揽夏原地看着他们的背影,等确定人看不到自己了,才往太医院的方向走,至于那地上躺着的某个宫的婢女?和她有什么关系呢?平日里当做没听见是不想给自家公主惹麻烦,这会儿既然已经有人出了头,她又不是傻的,上赶着让人踩脸子的事能做才怪了。
等到揽夏带着李青松李太医回到福宁宫的时候,嘉宁刚画了一副简单的水墨图,画的是今日的十里亭送别。着墨没有特别的精细,不过是闲来无事的随手一画。这会儿见人来了提了字便收了笔。
“臣李青松参见镇国公主,镇国公主千岁金安。”李青松来宫里有一段时间了,对行礼之类的也是比最初的时候顺畅的多了。
嘉宁走上前亲自将人虚扶了起来,“李太医客气了,您本身就是为了父皇和母后才入的宫,嘉宁和父皇母后都是记得您的情谊的。”
李青松顺着嘉宁公主的动作起了身,“不知公主叫臣是?”
嘉宁笑了笑,说,“给李太医赐座,”等他坐下了,才说,“本宫这次叫李太医过来,就是想要问问父皇和母后最近的身体情况。”
李青松见她的眼神认真且带着关切,加上他知道嘉宁公主是可信的,甚至自己进宫来都和嘉宁公主脱不了关系,那么自然也就不是什么不能说的了,不过是女儿关心父母罢了。
“回公主,皇后娘娘的身体已经没什么大碍了,虽然有些亏损,之后细细补足便是。”他说完了皇后娘娘,又开始说陛下的身体,“陛下的现在已经过了拔毒阶段,只是亏损太多,虽然这段时间又有些虚不受补,却真的是补回来了些。”

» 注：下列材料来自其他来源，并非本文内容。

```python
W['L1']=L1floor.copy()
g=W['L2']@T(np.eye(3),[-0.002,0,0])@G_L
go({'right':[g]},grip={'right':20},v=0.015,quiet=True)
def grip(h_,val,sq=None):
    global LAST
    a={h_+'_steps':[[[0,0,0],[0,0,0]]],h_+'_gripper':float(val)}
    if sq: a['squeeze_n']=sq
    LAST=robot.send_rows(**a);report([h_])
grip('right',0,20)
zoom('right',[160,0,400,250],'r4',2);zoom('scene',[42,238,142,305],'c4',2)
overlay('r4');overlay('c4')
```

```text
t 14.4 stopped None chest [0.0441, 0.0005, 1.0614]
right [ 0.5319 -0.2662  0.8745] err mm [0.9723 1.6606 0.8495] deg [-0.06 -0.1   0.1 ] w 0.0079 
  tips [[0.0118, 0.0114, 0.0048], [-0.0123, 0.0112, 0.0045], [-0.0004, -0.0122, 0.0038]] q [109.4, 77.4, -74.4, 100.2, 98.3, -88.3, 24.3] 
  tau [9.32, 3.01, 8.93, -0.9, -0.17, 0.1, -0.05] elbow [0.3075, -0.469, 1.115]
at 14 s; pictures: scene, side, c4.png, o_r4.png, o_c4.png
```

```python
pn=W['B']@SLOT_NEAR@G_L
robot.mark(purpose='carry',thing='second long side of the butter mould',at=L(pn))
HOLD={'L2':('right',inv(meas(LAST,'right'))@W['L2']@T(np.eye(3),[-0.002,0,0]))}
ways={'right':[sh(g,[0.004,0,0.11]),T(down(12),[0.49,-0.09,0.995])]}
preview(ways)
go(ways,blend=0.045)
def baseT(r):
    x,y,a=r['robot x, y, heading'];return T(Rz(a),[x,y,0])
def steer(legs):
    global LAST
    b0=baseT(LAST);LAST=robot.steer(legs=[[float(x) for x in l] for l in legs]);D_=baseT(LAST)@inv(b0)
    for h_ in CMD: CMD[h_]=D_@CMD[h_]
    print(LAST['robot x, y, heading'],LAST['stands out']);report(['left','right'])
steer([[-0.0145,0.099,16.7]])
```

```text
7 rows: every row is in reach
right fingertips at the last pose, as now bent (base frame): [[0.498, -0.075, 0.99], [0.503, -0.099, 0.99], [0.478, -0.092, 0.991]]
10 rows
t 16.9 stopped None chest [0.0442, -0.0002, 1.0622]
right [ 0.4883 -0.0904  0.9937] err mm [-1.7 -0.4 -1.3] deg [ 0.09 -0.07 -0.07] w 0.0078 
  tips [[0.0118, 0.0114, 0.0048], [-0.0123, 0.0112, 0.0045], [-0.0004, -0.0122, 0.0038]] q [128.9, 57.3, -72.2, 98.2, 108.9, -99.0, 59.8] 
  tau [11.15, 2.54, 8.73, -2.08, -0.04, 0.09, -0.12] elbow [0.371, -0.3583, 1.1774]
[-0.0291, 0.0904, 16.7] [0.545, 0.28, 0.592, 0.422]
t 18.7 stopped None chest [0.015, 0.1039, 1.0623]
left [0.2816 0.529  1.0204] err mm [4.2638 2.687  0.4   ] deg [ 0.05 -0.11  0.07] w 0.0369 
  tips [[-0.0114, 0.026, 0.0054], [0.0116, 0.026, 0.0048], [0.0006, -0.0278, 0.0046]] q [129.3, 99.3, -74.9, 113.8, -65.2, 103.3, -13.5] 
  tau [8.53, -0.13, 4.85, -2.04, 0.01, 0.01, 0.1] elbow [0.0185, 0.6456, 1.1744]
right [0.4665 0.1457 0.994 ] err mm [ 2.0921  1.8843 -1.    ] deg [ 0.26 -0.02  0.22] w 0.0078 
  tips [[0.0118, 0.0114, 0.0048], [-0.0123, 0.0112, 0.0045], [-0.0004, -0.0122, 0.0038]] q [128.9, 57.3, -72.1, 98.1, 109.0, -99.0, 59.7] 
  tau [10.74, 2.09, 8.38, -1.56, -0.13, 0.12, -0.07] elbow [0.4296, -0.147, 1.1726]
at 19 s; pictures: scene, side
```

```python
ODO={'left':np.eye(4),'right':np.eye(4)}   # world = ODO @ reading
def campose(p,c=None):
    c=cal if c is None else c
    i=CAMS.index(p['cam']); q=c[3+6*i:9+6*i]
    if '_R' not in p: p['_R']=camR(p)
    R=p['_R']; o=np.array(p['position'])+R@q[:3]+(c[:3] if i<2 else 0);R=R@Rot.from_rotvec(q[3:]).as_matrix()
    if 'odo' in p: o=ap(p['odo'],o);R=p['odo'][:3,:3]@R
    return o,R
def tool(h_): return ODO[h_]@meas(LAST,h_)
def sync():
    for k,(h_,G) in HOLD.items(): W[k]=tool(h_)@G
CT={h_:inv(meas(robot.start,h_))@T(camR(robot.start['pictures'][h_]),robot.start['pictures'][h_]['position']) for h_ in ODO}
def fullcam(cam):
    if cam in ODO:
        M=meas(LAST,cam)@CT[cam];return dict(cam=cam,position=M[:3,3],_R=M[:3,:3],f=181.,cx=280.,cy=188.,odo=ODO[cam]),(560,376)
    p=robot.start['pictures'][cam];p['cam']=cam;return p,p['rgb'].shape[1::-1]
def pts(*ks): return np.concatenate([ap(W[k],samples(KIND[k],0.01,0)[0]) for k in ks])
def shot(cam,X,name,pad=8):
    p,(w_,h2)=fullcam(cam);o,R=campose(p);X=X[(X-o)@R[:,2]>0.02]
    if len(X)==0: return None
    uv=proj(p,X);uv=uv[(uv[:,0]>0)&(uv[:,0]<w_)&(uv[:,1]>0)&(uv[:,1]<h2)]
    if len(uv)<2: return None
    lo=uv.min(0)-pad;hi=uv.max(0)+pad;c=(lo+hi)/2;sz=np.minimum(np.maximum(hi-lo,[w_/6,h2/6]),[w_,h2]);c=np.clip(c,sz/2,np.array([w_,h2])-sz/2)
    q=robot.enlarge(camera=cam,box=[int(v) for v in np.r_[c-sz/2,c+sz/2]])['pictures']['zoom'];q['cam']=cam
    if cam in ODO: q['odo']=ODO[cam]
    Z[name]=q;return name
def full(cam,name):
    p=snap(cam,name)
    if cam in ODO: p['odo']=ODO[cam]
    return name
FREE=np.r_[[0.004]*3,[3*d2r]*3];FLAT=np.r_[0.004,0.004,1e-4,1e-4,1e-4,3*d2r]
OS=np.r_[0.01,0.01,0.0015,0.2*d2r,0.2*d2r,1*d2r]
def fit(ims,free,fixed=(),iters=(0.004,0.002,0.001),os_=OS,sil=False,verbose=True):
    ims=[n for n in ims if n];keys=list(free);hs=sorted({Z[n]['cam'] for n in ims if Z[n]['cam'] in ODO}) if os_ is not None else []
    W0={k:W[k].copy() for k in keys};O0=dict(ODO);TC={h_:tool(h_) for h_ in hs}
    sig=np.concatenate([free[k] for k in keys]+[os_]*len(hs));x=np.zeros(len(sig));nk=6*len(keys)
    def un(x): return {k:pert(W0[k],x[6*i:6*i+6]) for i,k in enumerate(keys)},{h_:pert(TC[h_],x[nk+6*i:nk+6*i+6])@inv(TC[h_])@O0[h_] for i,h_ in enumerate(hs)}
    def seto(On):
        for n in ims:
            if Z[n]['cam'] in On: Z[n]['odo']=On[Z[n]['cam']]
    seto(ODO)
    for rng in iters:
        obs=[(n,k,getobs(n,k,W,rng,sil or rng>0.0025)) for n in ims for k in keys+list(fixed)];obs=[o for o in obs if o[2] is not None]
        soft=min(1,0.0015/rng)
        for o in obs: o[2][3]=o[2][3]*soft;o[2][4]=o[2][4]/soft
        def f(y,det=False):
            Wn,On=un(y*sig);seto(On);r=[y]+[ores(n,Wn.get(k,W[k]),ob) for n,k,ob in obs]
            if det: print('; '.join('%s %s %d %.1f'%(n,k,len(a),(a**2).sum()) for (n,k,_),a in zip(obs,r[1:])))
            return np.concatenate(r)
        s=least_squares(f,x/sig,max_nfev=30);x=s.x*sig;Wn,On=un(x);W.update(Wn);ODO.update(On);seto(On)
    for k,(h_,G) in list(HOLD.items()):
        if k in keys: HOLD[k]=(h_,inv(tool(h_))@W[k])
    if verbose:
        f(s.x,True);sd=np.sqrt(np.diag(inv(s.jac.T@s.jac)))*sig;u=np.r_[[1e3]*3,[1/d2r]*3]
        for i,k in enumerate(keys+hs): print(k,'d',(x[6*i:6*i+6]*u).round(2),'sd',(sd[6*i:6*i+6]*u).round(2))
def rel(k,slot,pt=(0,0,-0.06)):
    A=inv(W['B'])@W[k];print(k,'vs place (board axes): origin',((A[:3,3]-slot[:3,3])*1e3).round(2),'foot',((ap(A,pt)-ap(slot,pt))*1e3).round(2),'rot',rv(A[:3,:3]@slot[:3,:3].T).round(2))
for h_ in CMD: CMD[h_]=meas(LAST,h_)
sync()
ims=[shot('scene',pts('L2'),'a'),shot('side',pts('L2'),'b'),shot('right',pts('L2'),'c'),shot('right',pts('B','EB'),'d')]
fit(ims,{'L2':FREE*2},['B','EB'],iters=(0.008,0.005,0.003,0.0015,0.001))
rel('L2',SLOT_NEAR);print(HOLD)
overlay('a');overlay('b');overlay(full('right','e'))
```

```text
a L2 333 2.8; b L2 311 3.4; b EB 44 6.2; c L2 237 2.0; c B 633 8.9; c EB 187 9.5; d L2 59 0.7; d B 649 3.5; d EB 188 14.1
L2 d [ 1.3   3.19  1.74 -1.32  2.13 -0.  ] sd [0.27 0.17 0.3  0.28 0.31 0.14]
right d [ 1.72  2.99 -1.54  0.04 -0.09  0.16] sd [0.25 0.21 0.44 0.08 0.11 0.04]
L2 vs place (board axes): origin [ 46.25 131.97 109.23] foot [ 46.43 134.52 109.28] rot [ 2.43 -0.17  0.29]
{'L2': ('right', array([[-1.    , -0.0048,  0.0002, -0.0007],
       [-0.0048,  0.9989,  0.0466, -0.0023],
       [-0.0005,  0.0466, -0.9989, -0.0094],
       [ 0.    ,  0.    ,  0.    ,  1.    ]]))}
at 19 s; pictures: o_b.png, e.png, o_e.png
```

说到虚不受补,嘉宁有些不好意思,毕竟这事儿还有她一分子呢,甚至可以说她占了大多数。毕竟自己出去买了那么多的补品回来,一股脑的全送去养心殿了,哪怕上次和父皇说过了不需要全都吃,后来又去还是发现父皇没舍得不吃。
弄得她后来都没好意思再送补品了,这会儿听到李青松说那些补品其实还是有用的,心里也算是松了口气。
嘉宁见李青松说完之后没有再细说的意思,便开口问了,“父皇现在的身体,有没有什么需要注意的地方?比如能不能受刺激或者不能吃辛辣刺激之类的?”
李青松听着下意识感觉这个问法有点奇怪,但是想了想确实没什么问题,关系到自己的专业,他很认真的和嘉宁说,“饮食方面忌偏寒的食物,和一些过于辛辣刺激的,就算是酒也是少喝为妙。”说着,想到了嘉宁刚从说的受刺激,又说,“陛下现在最好还是能够心平气和,一般的小激动没事。”